Acrobatics, Sports

Acrobatics, Sports

 

a sport that includes competition in the execution of acrobatic exercises requiring balancing and rotation of the body with or without support from the hands, feet, or partner. Competitions in sports acrobatics include tumbling for women and men, exercises for women’s, men’s, and mixed pairs, and group exercises for three women or four men. In each type of program the participants perform two compulsory and two optional routines. Tumbling routines are of two types: those that include somersaults with less than 180° of rotation and those that include somersaults with more than 360° of rotation. Paired and group routines may include static exercises, which involve balancing, or moving exercises, which include vaulting. Performances are evaluated according to the system used in competitive gymnastics.

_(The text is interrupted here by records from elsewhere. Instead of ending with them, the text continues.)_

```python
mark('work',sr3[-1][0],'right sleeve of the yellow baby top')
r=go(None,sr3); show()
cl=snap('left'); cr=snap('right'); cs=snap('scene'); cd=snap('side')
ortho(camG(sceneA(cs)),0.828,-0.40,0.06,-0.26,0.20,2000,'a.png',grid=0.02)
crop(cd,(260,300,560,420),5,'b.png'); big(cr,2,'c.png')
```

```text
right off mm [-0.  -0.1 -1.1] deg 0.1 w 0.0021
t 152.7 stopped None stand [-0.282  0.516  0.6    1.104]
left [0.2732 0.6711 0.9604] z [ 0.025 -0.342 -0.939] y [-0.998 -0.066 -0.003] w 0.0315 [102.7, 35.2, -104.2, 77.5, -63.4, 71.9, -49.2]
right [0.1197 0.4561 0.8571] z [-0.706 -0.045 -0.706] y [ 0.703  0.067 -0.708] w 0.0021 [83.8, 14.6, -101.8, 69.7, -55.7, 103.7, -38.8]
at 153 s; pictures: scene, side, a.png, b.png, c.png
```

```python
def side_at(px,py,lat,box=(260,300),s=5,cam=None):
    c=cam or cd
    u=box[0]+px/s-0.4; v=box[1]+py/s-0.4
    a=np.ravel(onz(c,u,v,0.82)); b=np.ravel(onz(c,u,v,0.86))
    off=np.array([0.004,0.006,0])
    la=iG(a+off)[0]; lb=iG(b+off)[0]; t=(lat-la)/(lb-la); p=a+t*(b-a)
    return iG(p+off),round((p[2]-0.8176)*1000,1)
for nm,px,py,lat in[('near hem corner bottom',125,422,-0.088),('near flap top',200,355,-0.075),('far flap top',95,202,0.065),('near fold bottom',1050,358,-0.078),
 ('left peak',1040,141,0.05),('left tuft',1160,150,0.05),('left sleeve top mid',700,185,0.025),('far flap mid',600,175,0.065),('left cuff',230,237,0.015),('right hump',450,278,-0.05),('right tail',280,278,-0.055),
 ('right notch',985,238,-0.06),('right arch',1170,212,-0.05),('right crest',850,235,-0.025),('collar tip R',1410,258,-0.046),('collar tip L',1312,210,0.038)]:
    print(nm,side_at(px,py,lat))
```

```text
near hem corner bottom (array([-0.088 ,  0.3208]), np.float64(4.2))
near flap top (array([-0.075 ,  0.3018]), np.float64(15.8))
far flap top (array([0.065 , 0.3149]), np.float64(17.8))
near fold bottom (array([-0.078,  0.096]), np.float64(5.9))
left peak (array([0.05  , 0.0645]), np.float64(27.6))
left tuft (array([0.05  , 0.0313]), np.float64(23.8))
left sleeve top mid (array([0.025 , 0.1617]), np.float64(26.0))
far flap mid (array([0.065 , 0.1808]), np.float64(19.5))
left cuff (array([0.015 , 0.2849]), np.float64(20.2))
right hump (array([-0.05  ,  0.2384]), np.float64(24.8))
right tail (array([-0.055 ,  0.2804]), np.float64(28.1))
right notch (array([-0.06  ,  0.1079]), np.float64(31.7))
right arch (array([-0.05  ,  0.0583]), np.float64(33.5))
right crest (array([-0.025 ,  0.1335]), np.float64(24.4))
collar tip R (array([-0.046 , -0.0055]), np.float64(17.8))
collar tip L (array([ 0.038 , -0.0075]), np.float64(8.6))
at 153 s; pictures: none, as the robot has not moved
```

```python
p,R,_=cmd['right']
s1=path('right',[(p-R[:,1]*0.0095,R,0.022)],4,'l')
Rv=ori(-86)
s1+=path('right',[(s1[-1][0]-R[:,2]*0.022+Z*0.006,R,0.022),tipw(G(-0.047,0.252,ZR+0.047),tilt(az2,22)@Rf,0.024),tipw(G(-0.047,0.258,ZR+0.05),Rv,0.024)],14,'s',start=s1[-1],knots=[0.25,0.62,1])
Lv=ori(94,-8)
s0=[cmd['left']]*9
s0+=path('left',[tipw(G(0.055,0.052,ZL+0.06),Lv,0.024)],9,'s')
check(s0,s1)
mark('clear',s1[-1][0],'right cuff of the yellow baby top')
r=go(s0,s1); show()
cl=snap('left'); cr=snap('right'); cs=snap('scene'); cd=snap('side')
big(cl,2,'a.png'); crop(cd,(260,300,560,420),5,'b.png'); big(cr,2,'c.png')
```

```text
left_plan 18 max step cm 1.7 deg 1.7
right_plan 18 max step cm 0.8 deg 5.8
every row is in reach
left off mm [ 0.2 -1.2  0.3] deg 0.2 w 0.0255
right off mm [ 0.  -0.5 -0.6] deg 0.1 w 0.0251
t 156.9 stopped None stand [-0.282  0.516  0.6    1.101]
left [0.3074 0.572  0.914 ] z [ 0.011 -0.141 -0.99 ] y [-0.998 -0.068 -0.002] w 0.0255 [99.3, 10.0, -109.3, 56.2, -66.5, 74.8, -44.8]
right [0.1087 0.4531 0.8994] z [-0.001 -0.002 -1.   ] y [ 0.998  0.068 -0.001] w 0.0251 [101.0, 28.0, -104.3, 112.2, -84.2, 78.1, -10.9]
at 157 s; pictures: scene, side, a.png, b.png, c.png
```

Acrobatic exercises have long been used in physical training; since the 19th century they have been used in training for individual sports or as part of the exercises performed in competitive gymnastics, diving, and figure skating. At the Tenth Olympic Games in 1932, acrobatic tumbling was included in the gymnastics program as a separate event. Since that time, tumbling competitions have been held in Great Britain, the USA, and other countries.

Sports acrobatics developed in the USSR as a separate sport in the late 1930’s. In 1939 an all-Union federation (originally, a section) of sports acrobatics was created, and the first all-Union championships were held. Women first competed in 1940, and junior competitions have been held since 1951. The birth and development of sports acrobatics are associated with the names of such instructors and coaches as A. K. Bondarev, G. T. Trizin, and V. I. Leonov and such athletes as Iu. V. Strakhov, V. I. Arakcheev, and P. M. Antonov.

In 1967 the Federation of Sports Acrobatics of the USSR began organizing international matches in which athletes compete in different countries and their televised performances are compared and judged. Since 1972 the federation has held international competitions for the prize established in memory of the cosmonaut V. N. Volkov, the federation’s honorary president.

In 1973, on the initiative of the sports acrobatics federations of Bulgaria, Poland, and the USSR, the International Federation of Sports Acrobatics was established at a congress in Moscow, uniting the national federations of 12 countries. The first individual world championships were held in Moscow in 1974, with participants from Bulgaria, Great Britain, Hungary, Poland, the USSR, the USA, the Federal Republic of Germany, and Switzerland. Thirteen Soviet athletes became champions, including N. V. Masloboishchikova, Iu. P. Zikunov, V. A. Skakun, G. A. Savel’-ev, Iu. G. Savel’ev, and Iu. A. Zolotov. Bulgarian champions included S. Spasova and K. Lecheva. In 1975 the first competitions for the World Cup in sports acrobatics were held in Switzerland.

In 1974 there were approximately 150,000 athletes active in sports acrobatics in the USSR, including approximately 600 masters of sport participating in competitions. Seven specialized juvenile sports schools were in operation, as well as 15 acrobatics departments in such schools and 35 acrobatics departments in schools of advanced sports training.

REFERENCE

Akrobatika, 2nd edition. Edited by E. G. Sokolov. Moscow, 1973.